@idaho Your thread reminded me of this video that I flagged a while ago, but didn’t take the time to watch until tonight.
“We’re running a concentration camp without barbed wire, up to and including the medical experiment of poisoning these people with drugs. I don’t know how else to put it, and it’s infuriating.”
Conditions in cities that I grew up knowing as jewels of the country are deteriorating. What’s happening today hasn’t happened in generations of life in America. Medieval diseases eradicated via sanitation, long before vaccines were developed, are returning. Today, in the year 2019 in the United States of America, we have large populations of people living in our wealthiest cities without sewage. Couple this lack of sewage with people who are allowed to be out-of-their-minds on hard drugs, and the problem becomes severe. How severe? Typhus and Bubonic Plague severe.

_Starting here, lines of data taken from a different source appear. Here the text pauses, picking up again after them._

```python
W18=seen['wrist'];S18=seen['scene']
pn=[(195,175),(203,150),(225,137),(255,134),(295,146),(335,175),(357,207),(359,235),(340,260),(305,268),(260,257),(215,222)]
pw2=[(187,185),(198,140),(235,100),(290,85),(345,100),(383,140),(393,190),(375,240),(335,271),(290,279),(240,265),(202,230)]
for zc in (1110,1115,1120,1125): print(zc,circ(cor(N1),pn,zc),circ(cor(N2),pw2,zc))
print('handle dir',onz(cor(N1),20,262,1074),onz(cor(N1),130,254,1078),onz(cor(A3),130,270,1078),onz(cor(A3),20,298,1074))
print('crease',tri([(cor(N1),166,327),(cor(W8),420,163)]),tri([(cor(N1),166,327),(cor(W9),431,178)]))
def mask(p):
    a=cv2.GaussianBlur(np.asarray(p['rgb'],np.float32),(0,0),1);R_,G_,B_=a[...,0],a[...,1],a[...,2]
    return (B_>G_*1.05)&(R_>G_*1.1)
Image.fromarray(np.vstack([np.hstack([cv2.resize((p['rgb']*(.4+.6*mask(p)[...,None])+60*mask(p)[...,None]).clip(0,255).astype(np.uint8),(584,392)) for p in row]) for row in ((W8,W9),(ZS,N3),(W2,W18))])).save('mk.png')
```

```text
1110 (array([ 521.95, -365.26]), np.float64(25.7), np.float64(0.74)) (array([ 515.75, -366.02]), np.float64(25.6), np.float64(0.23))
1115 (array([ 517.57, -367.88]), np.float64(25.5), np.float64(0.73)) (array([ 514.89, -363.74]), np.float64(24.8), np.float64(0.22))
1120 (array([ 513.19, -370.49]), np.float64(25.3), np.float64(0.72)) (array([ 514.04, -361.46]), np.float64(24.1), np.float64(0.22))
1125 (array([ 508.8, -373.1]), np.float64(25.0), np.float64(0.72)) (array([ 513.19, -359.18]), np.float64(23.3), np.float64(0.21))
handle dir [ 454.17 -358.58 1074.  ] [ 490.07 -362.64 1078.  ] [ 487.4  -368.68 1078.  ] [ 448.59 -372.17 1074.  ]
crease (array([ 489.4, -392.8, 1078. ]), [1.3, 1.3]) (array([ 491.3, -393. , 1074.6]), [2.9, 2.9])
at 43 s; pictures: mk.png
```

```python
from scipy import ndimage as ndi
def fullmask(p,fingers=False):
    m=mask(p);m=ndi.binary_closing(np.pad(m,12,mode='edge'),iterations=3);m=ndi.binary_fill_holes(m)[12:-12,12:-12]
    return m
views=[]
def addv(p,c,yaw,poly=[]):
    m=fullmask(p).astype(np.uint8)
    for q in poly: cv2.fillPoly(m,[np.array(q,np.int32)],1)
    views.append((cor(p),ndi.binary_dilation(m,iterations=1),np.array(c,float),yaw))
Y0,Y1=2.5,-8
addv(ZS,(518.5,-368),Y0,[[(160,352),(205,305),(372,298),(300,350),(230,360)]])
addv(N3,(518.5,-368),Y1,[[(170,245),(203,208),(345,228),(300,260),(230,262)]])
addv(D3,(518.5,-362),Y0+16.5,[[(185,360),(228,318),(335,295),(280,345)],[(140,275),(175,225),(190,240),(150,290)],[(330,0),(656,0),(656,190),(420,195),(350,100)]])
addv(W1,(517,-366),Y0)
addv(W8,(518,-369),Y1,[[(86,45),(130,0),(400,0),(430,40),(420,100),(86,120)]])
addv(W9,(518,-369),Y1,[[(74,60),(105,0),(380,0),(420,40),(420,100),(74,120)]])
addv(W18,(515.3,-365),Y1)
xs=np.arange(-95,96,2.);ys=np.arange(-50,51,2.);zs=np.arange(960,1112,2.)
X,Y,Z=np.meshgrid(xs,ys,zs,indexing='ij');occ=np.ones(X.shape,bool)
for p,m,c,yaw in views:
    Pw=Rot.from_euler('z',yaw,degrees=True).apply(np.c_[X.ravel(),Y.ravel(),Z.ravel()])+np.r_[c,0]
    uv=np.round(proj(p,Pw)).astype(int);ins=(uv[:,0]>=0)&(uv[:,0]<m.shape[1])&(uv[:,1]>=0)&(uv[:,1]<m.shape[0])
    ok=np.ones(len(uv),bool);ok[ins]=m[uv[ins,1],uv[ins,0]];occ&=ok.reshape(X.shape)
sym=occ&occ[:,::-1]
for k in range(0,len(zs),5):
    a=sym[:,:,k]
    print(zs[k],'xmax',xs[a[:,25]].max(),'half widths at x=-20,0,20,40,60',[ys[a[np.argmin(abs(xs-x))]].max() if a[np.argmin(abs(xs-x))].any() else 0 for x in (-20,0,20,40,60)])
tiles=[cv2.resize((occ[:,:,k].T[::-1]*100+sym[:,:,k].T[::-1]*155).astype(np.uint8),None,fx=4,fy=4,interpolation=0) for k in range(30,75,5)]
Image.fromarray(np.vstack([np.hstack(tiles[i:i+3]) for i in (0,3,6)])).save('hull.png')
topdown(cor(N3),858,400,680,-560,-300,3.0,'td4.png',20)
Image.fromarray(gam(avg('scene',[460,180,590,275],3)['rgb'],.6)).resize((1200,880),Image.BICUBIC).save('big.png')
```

I find it alarming that people still seem to be rushing to similar policies, all under the pretense of compassion. My sister-in-law campaigned hard for Rachel Rollins, the new DA of Suffolk County, MA. She’s getting the ball rolling on decriminalizing destructive behavior. She campaigned on it, and won. Maybe it will work out great, who am I to say?
I don’t believe it is compassionate to implement policies that create the conditions documented in this video. I don’t see how it is compassionate to the people who work hard to carve out a life there. I don’t see how it is compassionate to the people who struggle and end up on the street, addicted to drugs and unable to break the cycle. I particularly fail to see the compassion in policies that seem to have the clear effect of incentivizing these destructive behaviors.
How difficult must it be to work as a first responder in a city like Seattle, San Francisco or Los Angeles? Imagine risking your life to get a violent person off of the street, only to have to risk your life again to arrest them the next time, all because their violent behavior didn’t merit prosecution. Imagine doing this 30 times, or 50 times. Sure, the risk is spread across the entire force, but why is this necessary? Why is this compassionate?
Maybe this is all conservative propaganda and I’m just a sucker for asking these questions. I welcome anyone who can offer an explanation for the outcomes we see here.